This week, hotels across California began another wave of emptying rooms as ‘Project Roomkey‘, California’s $100 million project to secure temporary shelter for the homeless during the COVID-19 pandemic, plans its wrap up.
An end to Project Roomkey
The Project formally started ending stays at hotels in August, but has been expanding ends of stays to other hotels this month. While some hotels will still have booked rooms to keep people housed for at least a few more months, the last of Roomkey’s hotels is expected to end in February 2021.
Despite a promising start in April, by the summer Project Roomkey had become notorious for leaving hotel rooms largely vacant. At its highest point, the state only filled out about half of the hotel rooms it had rented, with statistics from May showing that only around 7,000 of the 17,000 hotel rooms had been filled. While counties such as Sacramento and San Francisco were well above the filled-room average, counties such as San Diego and Orange barely reached a quarter filled. In the city of Los Angeles, the filled percentage never reached above 30%.

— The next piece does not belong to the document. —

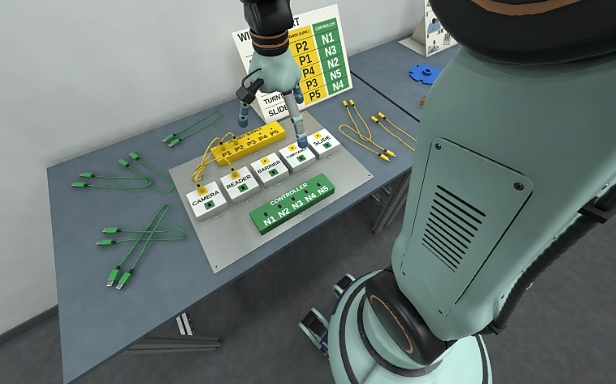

While the Project had planned to increase the percentages going into the fall because of colder weather and a possible new wave of COVID-19 cases, funding problems caused a premature end to the program. The Federal Emergency Management Agency (FEMA), which paid for 75% of the $100 million program, wavered on funding in recent months, causing the Project to end gradually and keep as many housed as possible rather than ending abruptly and sending thousands of homeless people back on the street overnight.
The Los Angeles Homeless Services Authority (LAHSA) has said that they will keep as many housed as the project runs down.

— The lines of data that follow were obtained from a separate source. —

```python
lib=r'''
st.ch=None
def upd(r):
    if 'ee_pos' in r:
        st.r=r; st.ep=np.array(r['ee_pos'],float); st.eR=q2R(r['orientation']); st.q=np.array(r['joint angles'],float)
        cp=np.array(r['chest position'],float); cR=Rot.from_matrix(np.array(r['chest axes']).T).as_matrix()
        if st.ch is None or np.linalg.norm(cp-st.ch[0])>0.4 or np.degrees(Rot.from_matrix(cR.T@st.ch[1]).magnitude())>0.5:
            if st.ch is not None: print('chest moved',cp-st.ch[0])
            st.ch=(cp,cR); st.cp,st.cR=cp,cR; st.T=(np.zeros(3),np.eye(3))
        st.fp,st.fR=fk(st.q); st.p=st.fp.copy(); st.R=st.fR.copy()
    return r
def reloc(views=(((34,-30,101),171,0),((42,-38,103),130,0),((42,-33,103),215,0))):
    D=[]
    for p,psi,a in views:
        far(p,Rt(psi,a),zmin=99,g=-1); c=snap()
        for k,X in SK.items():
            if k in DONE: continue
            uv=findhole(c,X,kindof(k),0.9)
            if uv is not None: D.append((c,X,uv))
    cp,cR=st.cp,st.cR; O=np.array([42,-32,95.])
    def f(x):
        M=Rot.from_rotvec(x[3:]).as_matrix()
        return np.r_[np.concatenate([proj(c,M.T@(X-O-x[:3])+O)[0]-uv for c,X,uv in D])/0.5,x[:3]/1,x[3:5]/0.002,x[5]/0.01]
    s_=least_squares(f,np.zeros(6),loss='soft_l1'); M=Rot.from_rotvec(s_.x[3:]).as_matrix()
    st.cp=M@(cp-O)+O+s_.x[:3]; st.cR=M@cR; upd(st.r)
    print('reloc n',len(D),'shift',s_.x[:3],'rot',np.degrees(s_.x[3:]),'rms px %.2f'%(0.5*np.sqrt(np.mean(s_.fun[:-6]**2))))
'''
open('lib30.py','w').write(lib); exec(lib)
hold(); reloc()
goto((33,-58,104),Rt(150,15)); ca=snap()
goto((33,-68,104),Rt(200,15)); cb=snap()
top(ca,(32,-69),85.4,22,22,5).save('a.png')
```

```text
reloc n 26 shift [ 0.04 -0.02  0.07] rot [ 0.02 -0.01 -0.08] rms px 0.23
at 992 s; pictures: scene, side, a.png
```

“Our first priority is those who are in the hotels,” said LAHSA executive director Heidi Marston on Wednesday. “We don’t want them exiting back to the street.”

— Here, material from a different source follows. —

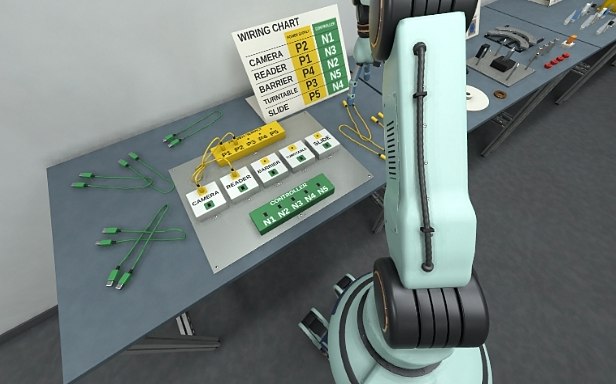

As there are still around 4,000 people on the program, LAHSA and other homeless groups will work to re-shelter those people as the need arises in the coming months.
Issues over Project Roomkey from day one
Many critics have said that the end result was predictable, as the state and different counties had been slow to temporarily rehouse people.
“It was a $100 million program that, in the end, only housed less than 5,000 people,” former county-homeless liaison Edgar Powe explained to the Globe. “Not only was it mismanaged, but they forgot how many homeless people actually volunteer for this sort of thing.”
“Seasoned homeless people are vary wary of relocations because they have been burned by them before, such as anytime they are forced out of areas for big events that come up. Others prefer the street and there is no helping them. Others have a line on more stable housing and don’t want to jeopardize it. Others didn’t want that 7 P.M. curfew and found it insulting. And the list goes on.”
“A lot of the hotels were actually far away from usual areas of homeless services. And despite Project Roomkey having food and shelter and some medical provided free of charge, they forgot about all the other needs. Some wanted to go to church, some wanted to visit family who were far away. Some wanted to get jobs but couldn’t because their hotel was too far away.”
“It should have been way more localized and there should have been options for hotel room transfers to meet needs and to help them get out of homelessness. That’s why it failed. From those I talked to, it was great having a roof over their head and eating like they haven’t have eaten for years, but after awhile it all became monotonous. The homeless agencies weren’t finding people fast enough, and they were not giving homeless people who did join up the options to do everything they needed, including finding work.”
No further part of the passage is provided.